しかし、それは個性を表現するうえでは重要ではあるが、高級オーディオ機器として第一に求められることかといえば疑問が残る。 そう、ここでやはりなぜダイソンがヘッドフォンを作るのかというストーリーに中断が起きてしまうのだ。

誰もが知っているように、高級なヘッドフォンに求めるのは素晴らしい音質体験だ。もし機能的に性能の良いノイズキャンセリングヘッドフォンが欲しいだけであれば、もっと安価な選択肢がある。また機能を求めるのであれば、その機能が満たされる範囲内でより少ない投資のほうが望ましい。

つまり、高級ヘッドフォンに求められるのは機能ではなく満足感。そして満足感を埋めるのは主に音質ということだ。その中には当然装着感やバッテリーの持続時間なども含まれるため、そうした面での妥協はない点に関しては体験が素晴らしいとはいえるだろう。しかし、あくまでもそれは主役ではない。

思いの丈を話し続けていても前に進まないのであるが、OnTracの性能は優れたものであるが、非凡なものではない。また採用されているドライバーユニットや、ノイズキャンセリングの技術、そして装着感を高めているイヤーパッドやヘッドバンドのデザインなども含め、ほとんどはDyson Zoneと共通している。

つまり、(ダイソン自身は否定するかもしれないが)OnTracとはDyson Zoneから空気清浄機を取り除き、カラーバリエーションの自由度を広げる工夫をした製品である。

音質の面でも、両者の共通性は極めて高い。若干、周波数特性の調整を行っているようで、エネルギーバランスが異なると感じる部分もあるが、基本的なキャラクターはほとんど変わっていない。

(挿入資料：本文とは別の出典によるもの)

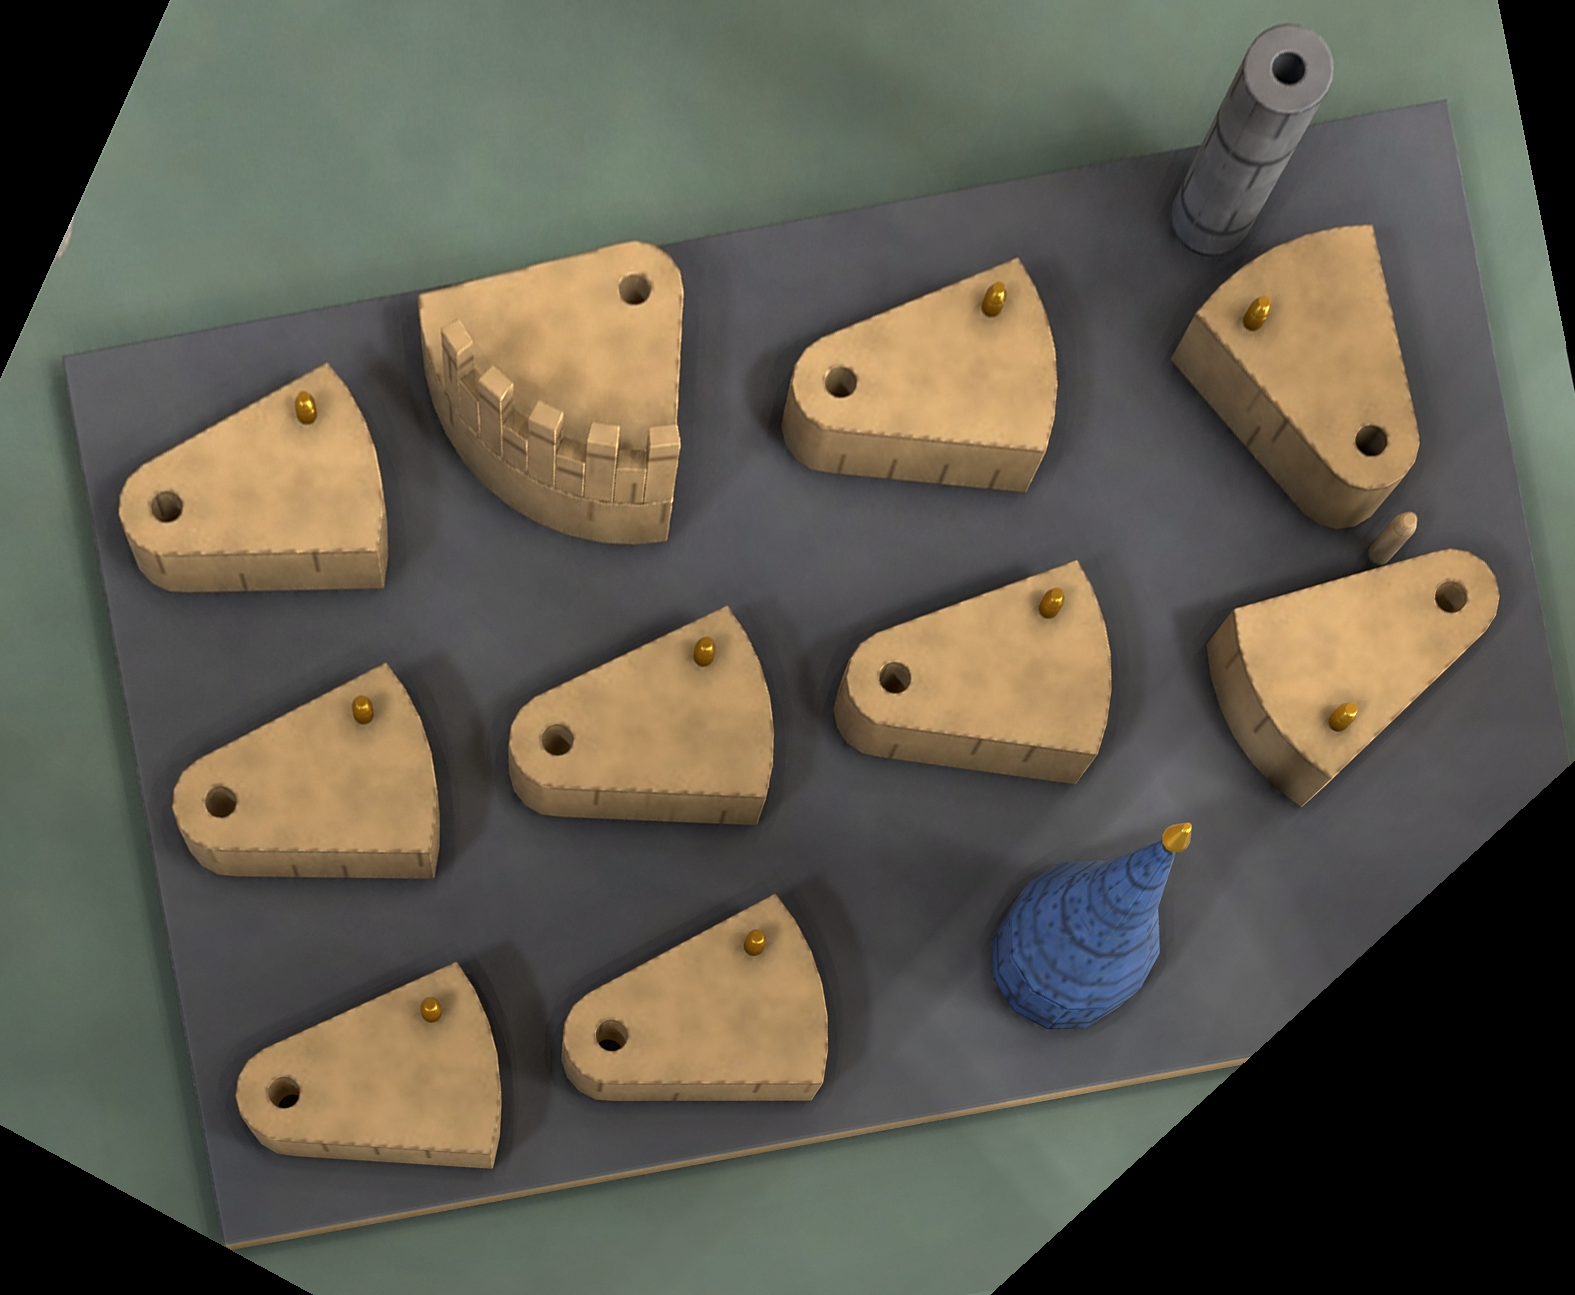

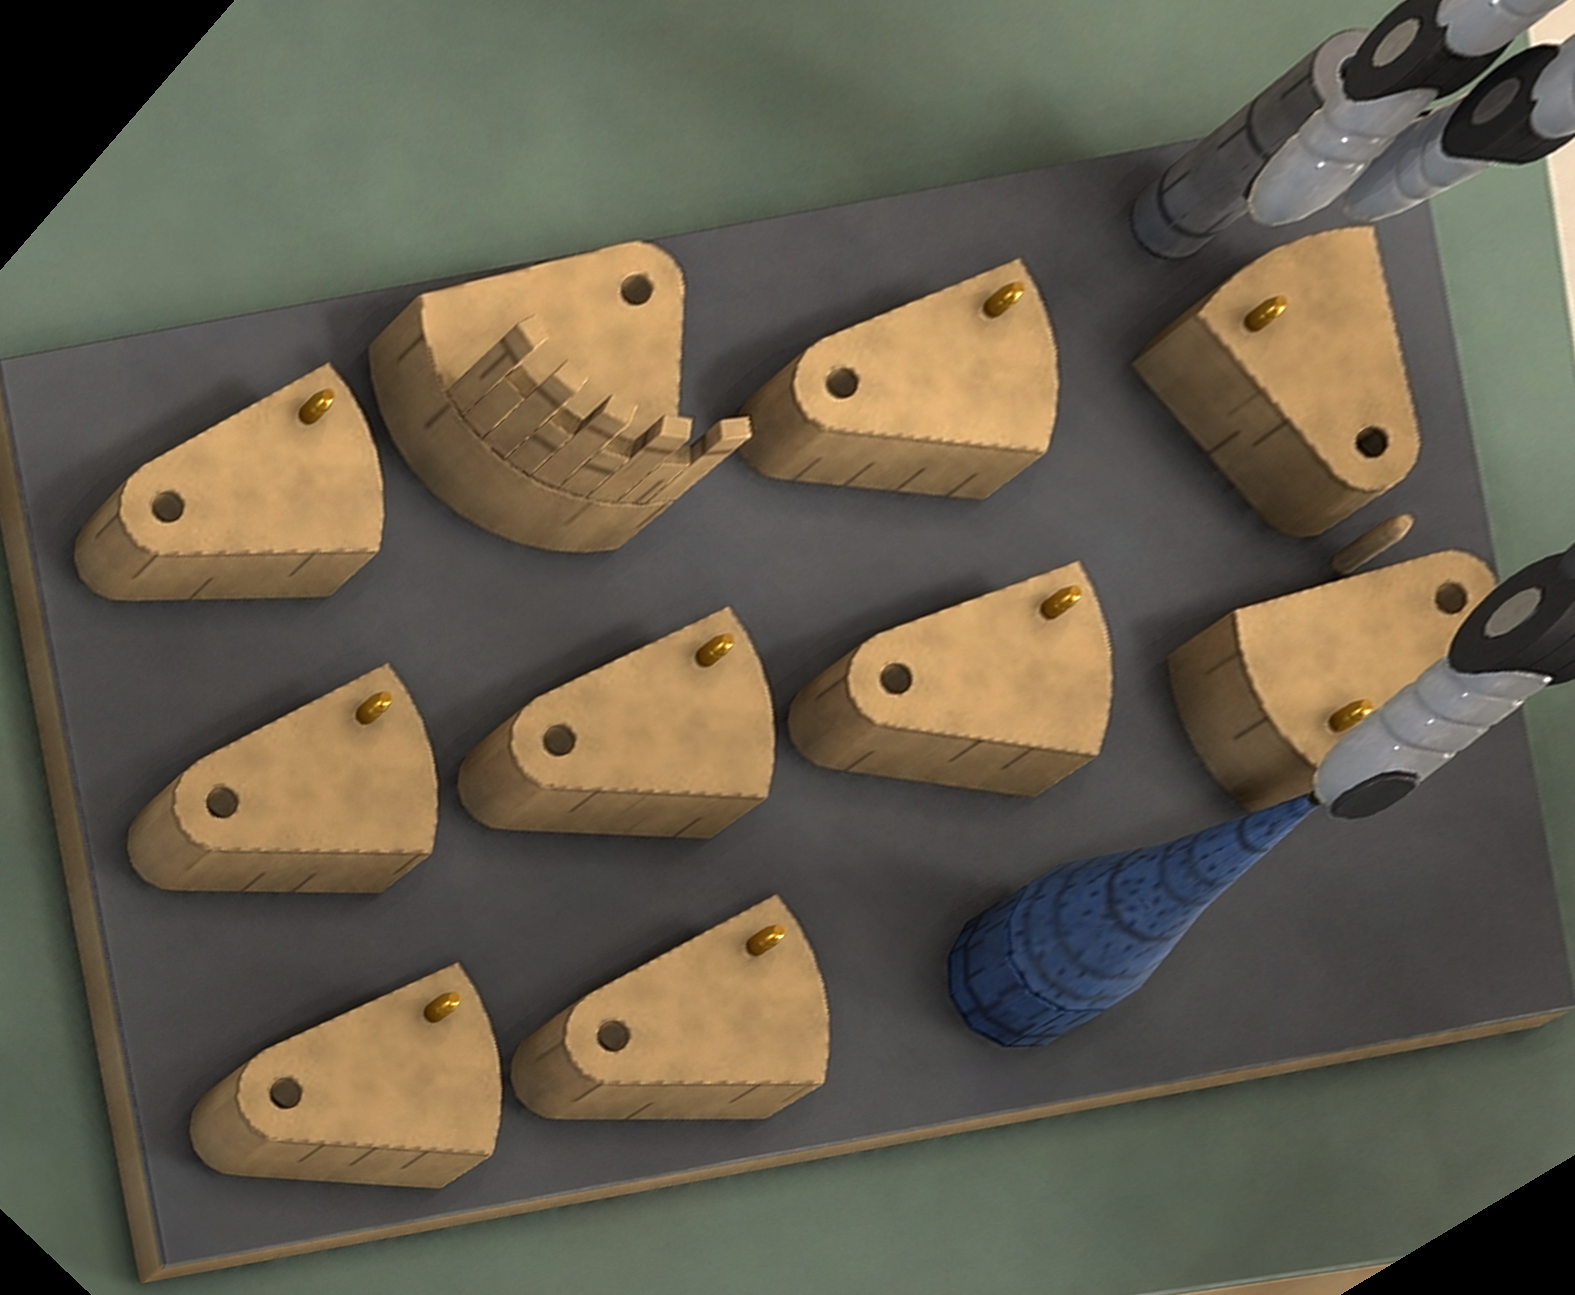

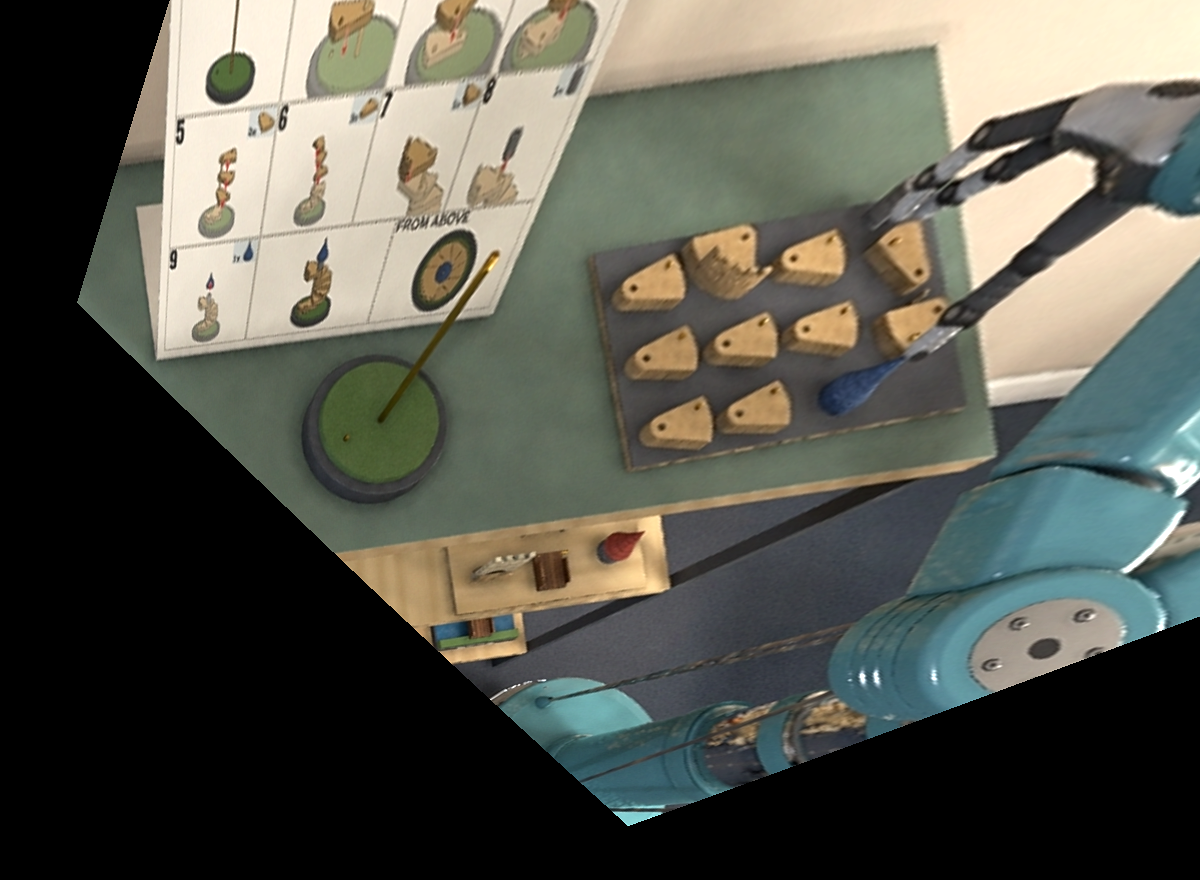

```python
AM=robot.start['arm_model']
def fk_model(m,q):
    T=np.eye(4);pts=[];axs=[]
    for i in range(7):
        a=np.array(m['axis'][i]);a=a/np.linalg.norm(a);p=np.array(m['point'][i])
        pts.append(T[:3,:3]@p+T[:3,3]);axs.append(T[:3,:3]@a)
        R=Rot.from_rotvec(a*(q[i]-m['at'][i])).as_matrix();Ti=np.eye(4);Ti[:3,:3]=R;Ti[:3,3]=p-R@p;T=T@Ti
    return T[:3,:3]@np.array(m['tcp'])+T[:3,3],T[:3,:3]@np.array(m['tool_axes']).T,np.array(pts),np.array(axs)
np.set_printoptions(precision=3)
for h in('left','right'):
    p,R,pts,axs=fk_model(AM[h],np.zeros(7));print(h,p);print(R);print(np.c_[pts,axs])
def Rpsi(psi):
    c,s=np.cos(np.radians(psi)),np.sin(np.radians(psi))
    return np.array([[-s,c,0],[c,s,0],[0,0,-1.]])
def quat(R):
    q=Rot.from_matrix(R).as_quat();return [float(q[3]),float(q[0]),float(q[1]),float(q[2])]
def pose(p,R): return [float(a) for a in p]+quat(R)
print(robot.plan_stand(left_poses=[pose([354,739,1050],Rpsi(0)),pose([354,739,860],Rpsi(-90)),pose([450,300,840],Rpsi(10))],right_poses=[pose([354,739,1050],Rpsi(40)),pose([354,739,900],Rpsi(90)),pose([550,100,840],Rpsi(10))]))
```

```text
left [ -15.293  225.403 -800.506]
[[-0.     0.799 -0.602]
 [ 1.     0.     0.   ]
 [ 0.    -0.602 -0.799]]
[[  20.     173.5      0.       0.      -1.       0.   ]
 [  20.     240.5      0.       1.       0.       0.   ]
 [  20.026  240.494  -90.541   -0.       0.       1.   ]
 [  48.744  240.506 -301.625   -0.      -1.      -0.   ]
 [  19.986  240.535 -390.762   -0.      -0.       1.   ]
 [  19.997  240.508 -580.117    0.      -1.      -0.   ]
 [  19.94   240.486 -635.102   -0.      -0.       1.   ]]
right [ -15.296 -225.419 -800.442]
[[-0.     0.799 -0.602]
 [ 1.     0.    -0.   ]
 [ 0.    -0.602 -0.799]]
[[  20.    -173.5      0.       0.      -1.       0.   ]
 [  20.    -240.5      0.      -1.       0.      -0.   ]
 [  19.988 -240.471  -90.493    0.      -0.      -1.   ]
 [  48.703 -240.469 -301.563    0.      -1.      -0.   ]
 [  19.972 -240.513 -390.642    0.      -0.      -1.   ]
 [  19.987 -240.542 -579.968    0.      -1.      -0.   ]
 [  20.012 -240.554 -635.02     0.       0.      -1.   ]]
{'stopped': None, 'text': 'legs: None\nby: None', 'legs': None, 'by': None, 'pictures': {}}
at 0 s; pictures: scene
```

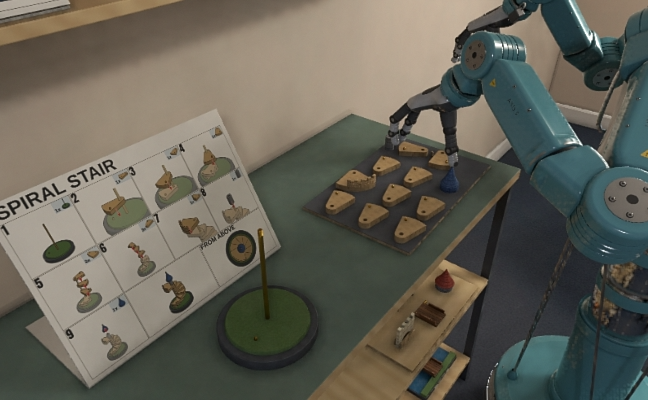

誤解のないように加えておくと、決して音質が悪いと言っているのではない。 深みのあるサブベースから繊細な高音まで、あらゆる音を素直に再現するチューニングは、特にフラットな周波数特性に設定したときには、極めてモニター的で音楽ソースに込められている、細かなニュアンスの違いが克明に感じられる。

高性能バッテリーは商品開発の賜物

最大55時間という長時間駆動を実現し、急速充電機能により15分の充電で6時間の使用が可能なバッテリー性能は、空気清浄機だったDyson Zone向けに努力した開発者の成果を活かしたものといえるだろう。

OnTracの発売はDyson Zoneの登場時から予想されていたものだ。 日本での発売時、ジェイク・ダイソン氏に「シンプルにヘッドフォンに絞った製品に参入する意図はあるか?」と尋ねると明確には否定しなかった。

あれから1年以上。新しいストーリーが生み出されていないことに今回は驚かされた。